Não me entenda mal, meu amigo. Não quero eu, daqui do Brasil, dar uma de sabichão e dizer que tenho a solução para todos os problemas ancestrais que pairam sobre essa terra. Na verdade, mal dou conta de entender os problemas daqui. Então, quando pus os pés na tua terra, eu o fiz com o máximo respeito e com a humildade de quem queria aprender. Como me ensinou uma canção daqui da minha terra: “alguém me avisou pra pisar neste chão devagarinho”. Só não sabia que eu deveria seguir os versos de Dona Ivone Lara de maneira literal.
Viajando de carro por Nagorno-Karabakh com amigos, vi uma construção peculiar, distante no horizonte. Pedimos para o motorista parar o bravo Lada para que pudéssemos andar até a construção. Nossa guia protestou, mas acabou cedendo ao pedido. Andamos uns 500 metros por um lindo campo até chegar no mausoléu turcomeno dos séculos XIV-XV, rodeado por lápides tão antigas quanto. Depois de uns minutos explorando aquele local sagrado e admirando sua beleza e energia, um de nós percebeu que havia buracos no solo onde pisávamos. Estávamos em um campo minado. Não sabíamos se a área já havia sido “limpa” por alguma autoridade, ONG, ovelhas desavisadas pastando por campo tão verdejante ou se seríamos nós, pobres rapazes latino-americanos que faríamos esse trabalho com os nossos corpos. Por sorte, Deus, Alá, Exu ou graças a Halo Trust, saímos vivos e posso hoje te escrever esta carta. Sinto muitíssimo que milhares de pessoas encontraram outro destino naqueles campos.
Sabe, meu amigo, eu fico mal quando vejo as fotos de jovens armênios e azerbaijanos de 18, 19 anos fardados e indo sorridentes para a linha de contato entre Azerbaijão e Nagorno-Karabakh. Eles vão, contentes, defender suas pátrias. Acreditam, genuinamente, que estão prestes a fazer justiça histórica, eliminando o inimigo, defendendo ou libertando o solo sagrado dos seus antepassados. Porém, no fundo, são apenas jovens matando jovens, enquanto oficiais ordenam disparos de artilharias contra alvos que não enxergam, do outro lado da fronteira. Em outros tempos, eles poderiam ser amigos, como eu e você. Mas, como diria Brecht, neste “tempo de desordem sangrenta, de confusão organizada, de arbitrariedade consciente, de humanidade desumanizada”, são vítimas da ganância de oligarquias, de interesses geopolíticos megalomaníacos e de projetos pessoais de perenização no poder.

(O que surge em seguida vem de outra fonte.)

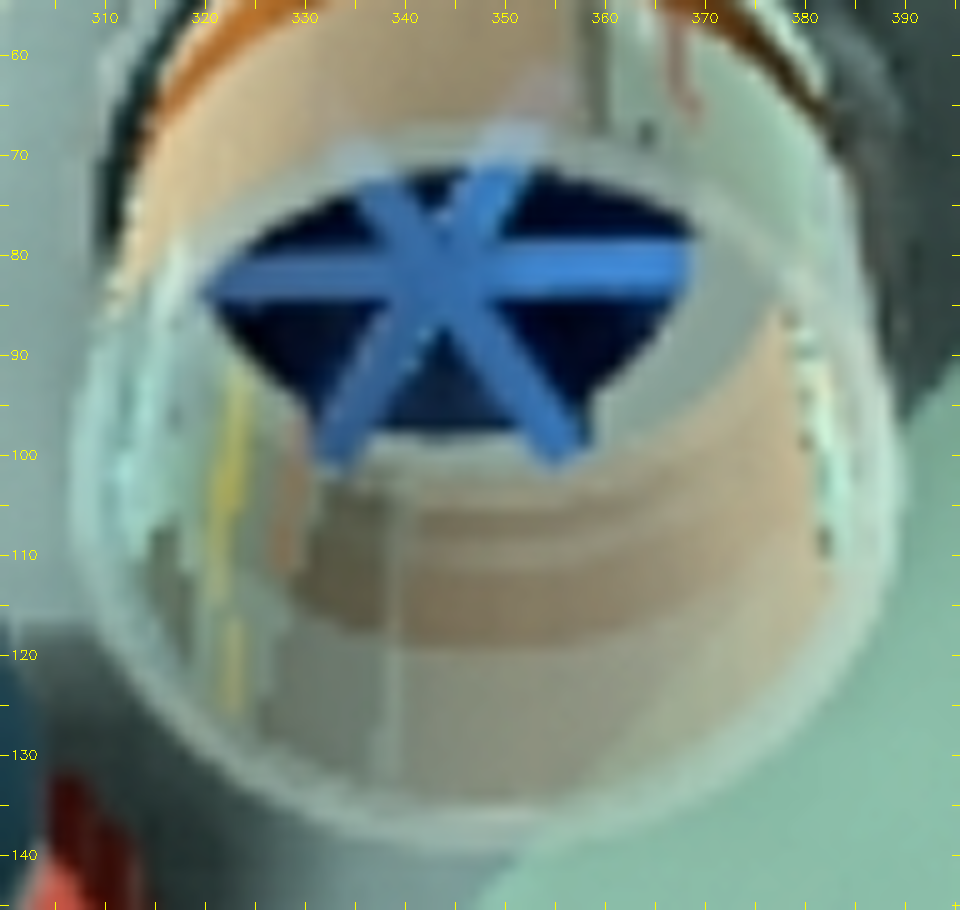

Olha, meu caro amigo, eu entendo a tua raiva dos armênios. Afinal de contas, você não pode mais pisar na terra de seus antepassados. Mas, por favor, tente entender: as coisas poderiam ter sido bem diferentes e acredito que os armênios também prefeririam outra saída que não fosse a guerra, poupando a vida de milhares de filhos dessas montanhas. Da minha parte, vou trabalhar sempre para promover o diálogo, para que os teus irmãos armênios não te odeiem, para que não digam mais que vocês não deveriam existir e que vocês não são diferentes daqueles turcos que tentaram extermina-los em 1915. Mas, principalmente, que os teus irmãos e meus amigos armênios não digam que vocês são invasores, recém-chegados naquela terra que, eles sim, habitavam há milênios. No fim, o que todos nós queremos mesmo é contemplar mais uma vez as montanhas que nos pariram.